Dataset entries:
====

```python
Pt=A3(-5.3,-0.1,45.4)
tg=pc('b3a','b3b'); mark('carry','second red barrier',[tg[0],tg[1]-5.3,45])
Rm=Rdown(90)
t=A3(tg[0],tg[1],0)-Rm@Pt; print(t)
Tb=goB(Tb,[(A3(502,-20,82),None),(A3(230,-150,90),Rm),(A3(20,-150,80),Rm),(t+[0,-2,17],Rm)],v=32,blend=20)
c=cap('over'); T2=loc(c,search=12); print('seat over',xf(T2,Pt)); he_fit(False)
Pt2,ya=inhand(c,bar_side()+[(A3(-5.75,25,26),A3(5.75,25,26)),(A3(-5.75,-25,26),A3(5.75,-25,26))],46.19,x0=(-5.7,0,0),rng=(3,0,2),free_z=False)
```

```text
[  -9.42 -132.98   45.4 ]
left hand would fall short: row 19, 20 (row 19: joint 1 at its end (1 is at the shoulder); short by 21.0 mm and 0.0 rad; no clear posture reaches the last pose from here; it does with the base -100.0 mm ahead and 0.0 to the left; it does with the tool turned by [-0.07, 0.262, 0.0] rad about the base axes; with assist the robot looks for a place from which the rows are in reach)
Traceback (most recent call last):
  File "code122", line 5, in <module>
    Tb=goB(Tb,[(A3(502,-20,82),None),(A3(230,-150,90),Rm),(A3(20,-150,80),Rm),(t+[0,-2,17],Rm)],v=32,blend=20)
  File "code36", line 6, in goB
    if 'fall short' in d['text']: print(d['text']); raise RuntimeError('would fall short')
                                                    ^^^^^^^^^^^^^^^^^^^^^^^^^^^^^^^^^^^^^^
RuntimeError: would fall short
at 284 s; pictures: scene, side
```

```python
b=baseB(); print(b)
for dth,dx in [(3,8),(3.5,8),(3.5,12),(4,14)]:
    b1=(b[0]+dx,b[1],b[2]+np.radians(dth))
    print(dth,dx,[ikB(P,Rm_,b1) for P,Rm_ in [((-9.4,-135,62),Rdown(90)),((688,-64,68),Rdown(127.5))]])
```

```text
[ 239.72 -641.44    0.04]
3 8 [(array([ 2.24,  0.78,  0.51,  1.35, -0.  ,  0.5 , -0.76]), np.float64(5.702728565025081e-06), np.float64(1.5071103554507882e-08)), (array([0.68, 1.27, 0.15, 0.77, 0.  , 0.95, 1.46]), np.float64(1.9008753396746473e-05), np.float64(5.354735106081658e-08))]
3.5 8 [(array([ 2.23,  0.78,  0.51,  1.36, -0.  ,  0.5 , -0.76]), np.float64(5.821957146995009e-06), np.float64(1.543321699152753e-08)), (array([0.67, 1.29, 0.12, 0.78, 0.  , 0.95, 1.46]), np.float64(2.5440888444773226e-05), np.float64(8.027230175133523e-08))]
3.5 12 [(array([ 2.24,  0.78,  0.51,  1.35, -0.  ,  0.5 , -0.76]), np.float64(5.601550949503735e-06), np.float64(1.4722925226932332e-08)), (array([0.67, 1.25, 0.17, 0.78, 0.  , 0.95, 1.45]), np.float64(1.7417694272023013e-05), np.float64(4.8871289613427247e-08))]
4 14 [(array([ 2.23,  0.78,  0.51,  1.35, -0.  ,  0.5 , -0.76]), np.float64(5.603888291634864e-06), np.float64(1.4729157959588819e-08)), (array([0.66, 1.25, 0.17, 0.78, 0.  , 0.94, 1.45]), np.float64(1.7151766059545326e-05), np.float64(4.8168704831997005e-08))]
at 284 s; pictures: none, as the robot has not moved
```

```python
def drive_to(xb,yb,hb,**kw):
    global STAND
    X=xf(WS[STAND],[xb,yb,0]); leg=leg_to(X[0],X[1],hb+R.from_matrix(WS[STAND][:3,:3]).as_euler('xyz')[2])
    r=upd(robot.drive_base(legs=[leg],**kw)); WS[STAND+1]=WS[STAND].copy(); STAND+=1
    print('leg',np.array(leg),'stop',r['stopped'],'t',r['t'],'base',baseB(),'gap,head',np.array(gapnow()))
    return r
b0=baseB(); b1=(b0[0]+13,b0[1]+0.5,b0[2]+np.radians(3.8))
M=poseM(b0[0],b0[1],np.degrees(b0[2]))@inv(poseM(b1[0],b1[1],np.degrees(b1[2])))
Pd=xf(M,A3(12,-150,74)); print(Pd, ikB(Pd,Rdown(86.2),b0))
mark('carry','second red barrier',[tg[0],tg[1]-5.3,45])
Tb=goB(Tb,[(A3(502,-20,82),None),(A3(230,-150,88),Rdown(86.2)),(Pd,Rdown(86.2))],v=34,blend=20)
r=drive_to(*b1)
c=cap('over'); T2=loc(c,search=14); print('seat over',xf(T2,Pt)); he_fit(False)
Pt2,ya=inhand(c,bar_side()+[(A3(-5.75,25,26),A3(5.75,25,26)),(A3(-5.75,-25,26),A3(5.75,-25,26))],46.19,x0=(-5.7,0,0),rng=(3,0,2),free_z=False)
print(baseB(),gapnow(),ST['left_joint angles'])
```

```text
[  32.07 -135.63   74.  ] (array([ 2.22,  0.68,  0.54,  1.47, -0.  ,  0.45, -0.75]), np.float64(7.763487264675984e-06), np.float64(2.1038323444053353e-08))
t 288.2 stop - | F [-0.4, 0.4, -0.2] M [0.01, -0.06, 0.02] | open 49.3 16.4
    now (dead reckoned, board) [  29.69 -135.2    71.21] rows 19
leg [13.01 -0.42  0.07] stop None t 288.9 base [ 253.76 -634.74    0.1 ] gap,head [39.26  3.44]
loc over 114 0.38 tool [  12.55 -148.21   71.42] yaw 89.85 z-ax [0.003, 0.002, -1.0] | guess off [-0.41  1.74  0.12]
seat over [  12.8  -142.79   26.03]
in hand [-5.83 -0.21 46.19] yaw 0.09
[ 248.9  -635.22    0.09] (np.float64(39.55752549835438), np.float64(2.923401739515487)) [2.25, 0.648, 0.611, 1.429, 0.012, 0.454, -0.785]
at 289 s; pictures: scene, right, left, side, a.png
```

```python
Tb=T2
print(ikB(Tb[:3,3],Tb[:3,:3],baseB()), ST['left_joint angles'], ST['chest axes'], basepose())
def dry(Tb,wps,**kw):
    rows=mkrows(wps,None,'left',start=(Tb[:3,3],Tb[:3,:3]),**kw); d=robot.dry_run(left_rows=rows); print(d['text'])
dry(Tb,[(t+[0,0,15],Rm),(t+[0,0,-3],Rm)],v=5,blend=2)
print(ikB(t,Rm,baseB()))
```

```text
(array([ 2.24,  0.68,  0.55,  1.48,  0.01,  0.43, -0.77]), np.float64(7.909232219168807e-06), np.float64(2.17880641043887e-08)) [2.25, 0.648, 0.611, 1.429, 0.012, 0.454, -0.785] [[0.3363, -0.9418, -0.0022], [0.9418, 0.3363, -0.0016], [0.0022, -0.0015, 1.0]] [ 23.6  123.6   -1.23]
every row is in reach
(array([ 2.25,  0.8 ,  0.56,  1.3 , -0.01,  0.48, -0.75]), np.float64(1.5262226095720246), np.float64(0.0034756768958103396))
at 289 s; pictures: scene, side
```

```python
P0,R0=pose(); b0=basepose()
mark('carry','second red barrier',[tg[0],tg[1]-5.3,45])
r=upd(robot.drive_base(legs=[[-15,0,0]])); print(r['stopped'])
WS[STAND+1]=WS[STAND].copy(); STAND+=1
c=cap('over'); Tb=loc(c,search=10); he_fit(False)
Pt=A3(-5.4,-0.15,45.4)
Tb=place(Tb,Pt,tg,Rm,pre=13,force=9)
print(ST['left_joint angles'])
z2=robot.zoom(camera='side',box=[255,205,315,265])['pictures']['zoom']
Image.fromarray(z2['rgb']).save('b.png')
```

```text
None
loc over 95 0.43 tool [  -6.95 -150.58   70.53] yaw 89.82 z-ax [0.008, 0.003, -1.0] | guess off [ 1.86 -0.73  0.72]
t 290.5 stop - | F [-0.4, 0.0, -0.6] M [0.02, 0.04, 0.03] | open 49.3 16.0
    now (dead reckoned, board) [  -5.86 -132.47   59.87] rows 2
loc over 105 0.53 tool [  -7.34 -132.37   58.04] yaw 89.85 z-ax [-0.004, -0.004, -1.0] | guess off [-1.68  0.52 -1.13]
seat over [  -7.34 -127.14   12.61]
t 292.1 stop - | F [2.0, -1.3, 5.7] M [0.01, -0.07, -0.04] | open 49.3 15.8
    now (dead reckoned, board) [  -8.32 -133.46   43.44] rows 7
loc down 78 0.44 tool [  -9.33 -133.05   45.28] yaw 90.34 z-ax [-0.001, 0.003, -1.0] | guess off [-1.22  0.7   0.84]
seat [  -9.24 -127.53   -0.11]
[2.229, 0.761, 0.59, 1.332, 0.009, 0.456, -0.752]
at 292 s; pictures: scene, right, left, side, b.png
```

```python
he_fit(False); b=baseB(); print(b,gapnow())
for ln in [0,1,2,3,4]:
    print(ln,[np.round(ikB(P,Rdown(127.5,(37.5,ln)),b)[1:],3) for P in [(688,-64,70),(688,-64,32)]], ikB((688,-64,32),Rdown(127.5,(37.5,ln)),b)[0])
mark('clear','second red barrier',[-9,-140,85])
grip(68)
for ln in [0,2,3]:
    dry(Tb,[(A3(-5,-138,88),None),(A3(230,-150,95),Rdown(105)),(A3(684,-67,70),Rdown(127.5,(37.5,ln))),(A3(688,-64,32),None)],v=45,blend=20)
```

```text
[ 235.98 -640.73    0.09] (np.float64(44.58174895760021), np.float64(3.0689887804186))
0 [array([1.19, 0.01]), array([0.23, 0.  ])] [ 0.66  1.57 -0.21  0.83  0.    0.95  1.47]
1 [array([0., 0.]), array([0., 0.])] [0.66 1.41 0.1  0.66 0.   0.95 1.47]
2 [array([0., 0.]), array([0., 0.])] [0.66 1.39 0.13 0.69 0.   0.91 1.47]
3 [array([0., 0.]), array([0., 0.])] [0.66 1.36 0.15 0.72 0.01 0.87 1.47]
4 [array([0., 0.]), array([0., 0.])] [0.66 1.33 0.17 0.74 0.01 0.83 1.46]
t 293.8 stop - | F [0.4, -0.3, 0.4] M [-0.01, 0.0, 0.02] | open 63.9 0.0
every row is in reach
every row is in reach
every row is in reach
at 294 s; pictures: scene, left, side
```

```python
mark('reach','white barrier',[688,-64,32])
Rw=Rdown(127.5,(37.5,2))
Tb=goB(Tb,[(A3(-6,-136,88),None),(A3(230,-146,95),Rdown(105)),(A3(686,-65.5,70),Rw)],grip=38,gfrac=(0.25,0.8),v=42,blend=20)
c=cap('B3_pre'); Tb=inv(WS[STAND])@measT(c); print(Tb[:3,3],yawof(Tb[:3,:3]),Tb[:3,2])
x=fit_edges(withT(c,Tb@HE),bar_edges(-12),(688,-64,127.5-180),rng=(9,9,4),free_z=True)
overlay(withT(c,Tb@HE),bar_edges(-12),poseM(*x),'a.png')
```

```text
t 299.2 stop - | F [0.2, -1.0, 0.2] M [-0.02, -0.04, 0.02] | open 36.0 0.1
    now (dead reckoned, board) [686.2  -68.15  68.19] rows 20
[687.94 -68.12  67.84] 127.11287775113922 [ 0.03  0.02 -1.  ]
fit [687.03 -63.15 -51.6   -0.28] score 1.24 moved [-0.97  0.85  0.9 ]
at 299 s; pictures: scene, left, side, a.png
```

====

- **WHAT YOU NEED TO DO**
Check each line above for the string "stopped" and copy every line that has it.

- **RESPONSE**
    print('leg',np.array(leg),'stop',r['stopped'],'t',r['t'],'base',baseB(),'gap,head',np.array(gapnow()))
r=upd(robot.drive_base(legs=[[-15,0,0]])); print(r['stopped'])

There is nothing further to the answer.